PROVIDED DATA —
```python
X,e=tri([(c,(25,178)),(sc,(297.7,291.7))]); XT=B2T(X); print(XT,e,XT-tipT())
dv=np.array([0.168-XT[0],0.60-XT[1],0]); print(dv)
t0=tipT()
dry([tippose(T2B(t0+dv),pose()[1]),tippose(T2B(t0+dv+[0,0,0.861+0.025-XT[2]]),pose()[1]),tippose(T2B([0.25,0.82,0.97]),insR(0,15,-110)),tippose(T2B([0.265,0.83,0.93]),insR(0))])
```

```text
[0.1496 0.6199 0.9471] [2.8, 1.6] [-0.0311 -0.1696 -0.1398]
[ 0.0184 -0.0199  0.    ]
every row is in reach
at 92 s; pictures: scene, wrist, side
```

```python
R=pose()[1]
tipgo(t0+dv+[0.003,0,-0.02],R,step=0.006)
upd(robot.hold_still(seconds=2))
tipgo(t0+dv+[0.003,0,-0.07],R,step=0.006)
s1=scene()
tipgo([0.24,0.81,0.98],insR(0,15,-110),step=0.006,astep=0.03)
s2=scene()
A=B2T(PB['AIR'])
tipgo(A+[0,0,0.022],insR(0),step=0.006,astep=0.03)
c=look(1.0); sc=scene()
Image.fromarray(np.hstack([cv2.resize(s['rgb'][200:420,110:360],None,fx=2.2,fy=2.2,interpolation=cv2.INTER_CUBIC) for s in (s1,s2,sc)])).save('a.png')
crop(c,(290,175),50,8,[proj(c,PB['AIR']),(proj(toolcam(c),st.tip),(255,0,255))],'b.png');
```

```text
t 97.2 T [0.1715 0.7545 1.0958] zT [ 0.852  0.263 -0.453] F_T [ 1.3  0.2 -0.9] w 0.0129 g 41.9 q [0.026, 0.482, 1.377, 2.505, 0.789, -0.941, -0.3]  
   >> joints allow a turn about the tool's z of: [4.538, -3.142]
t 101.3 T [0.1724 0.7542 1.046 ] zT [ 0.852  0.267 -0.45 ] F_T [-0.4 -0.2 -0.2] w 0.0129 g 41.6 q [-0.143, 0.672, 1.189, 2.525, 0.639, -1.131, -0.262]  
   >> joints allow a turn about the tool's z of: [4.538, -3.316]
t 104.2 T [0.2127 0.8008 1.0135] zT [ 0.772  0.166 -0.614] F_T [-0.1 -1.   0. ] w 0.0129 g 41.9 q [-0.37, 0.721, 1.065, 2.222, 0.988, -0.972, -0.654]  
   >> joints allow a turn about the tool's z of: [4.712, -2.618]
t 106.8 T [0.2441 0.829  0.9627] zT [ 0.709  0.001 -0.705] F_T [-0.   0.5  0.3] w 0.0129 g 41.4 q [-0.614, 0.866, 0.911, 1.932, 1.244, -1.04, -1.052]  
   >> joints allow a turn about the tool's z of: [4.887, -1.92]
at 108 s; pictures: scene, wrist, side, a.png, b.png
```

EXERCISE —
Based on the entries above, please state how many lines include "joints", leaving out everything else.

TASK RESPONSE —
4